We first start by computing p and q for each case as follows:

$p_1 = 200/2+70/2 = 135\,kPa$

$p_2 = 383.5/2 + 160/2 = 271.75\,kPa$

$q_1 = 200/2-70/2 = 65\,kPa$

$q_2 = 383.5/2 - 160/2 = 111.75\,kPa$

The slope is simply

$m = \frac {q_2 - q_1}{p_2 - p_1} = \frac {111.75 - 65}{271.5 - 135} = 0.342 = \tan(\delta)$

from which

$\delta = 18.9^o$

$\phi = sin^{-1}(tan(\delta)) = sin^{-1}(0.342) = 20.03^o$

$b = q - mp = 65 - 0.342 \times 135 = 18.83$ (using values from the first point, just as easy to use the second one.)

$b = c\sqrt {1-\left (\tan(\delta)\right )^{2}} = c \sqrt {1-0.342^{2}} = 0.94 c$

$b = 18.83 = 0.94 c$

$c = 20.03\,kPa$

Use of this method eliminates the need to solve two equations in two unknowns, and the repetition of the quantity $tan(\delta)$ makes the calculations a little simpler.  When $c = 0$, the calculations are even simpler, as $p_1 = q_1 = 0$.

### Stress Paths

As mentioned earlier, p-q diagrams are commonly used with stress paths.  An example of this from DM 7.01 is shown below.

We note that p and q are defined here exactly as we have them above.  (That isn’t always the case; examples of other formulations of the p-q diagram are here.  We should note, however, that for this diagram $\phi" = \delta$)  With this we can track the stress state of a sample from the start (where the deviator stress is zero, at the start of the triaxial test) around to its various points of stress.

As an example, consider the stress path example from Verruijt, A., and van Bars, S. (2007).

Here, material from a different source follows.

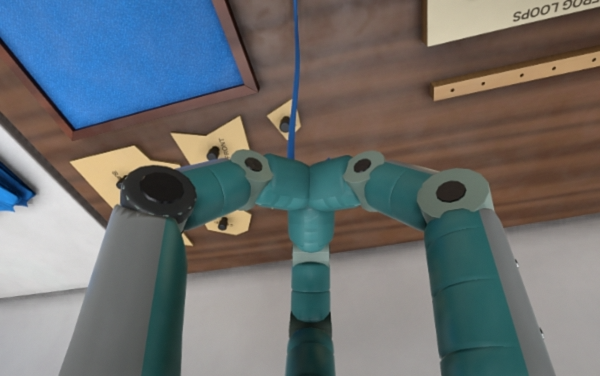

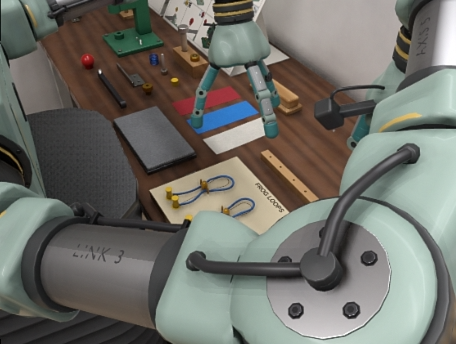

Soil Mechanics. VSSD, Delft, the Netherlands.  The basic data from Test 1 are below:

 $\sigma_3$ Deviator Stress Pore Water Pressure 40 0 0 40 10 4 40 20 9 40 30 13 40 40 17 40 50 21 40 60 25

Using the p-q diagram and performing some calculations (which are shown in the spreadsheet Stress Paths Verruijt Example)  the stress paths can be plotted as follows:

It’s worth noting that the q axis is unaffected by the drainage condition because the pore water pressures cancel each other out.  Only the p-axis changes.

## Conclusion

The p-q diagram is a method of simplifying the analysis of triaxial and other stress data which are commonly used in soil mechanics.  It can be used in a variety of applications and solve a range of problems.